Tek başına yaşayan bir kadının da mutlu olduğunu ispat etmeye kalkışmadığın, ikna yöntemlerine bulaşmadığın, isteyenin istediği gibi düşünmesine izin vermenin yapılacak en iyi şey olduğunu bildiğin bir yaş bu.

Kadın olmanın, anne olmaktan, birinin eşi olmaktan bambaşka bir deneyim olduğunu bildiğin ve bu deneyimden aldığın keyfi günbegün artırdığın bir yaş bu.
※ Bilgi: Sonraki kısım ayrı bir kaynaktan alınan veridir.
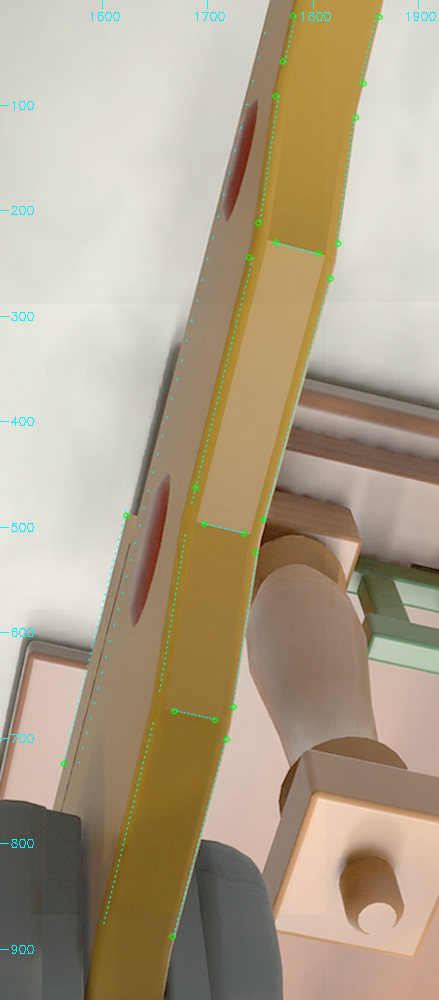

Daha bir sürü hata yapacağını, kalp kıracağını, kırılacağını, hayatından insanlar gideceğini, gireceğini, daha çoook üzüleceğini, yanlış anlaşılacağını bilmenin rahatlığını yaşadığın bir yaş bu.

Her yeni öğrendiğin şey karşısında deliler gibi heyecanlanıp, olmadık şeyler duyunca utanıp, hala yüzünün kızardığı bir yaş bu.

Toprağa biber ekip ondan tropikal meyve olmasını beklemediğin, incir ağacının yalnız incir meyvesi verdiğini nihayet bellediğin, portakal elde edemiyorsun diye suçu incire atmadığın, onun yerine fideyi değiştirdiğin bir yaş  bu.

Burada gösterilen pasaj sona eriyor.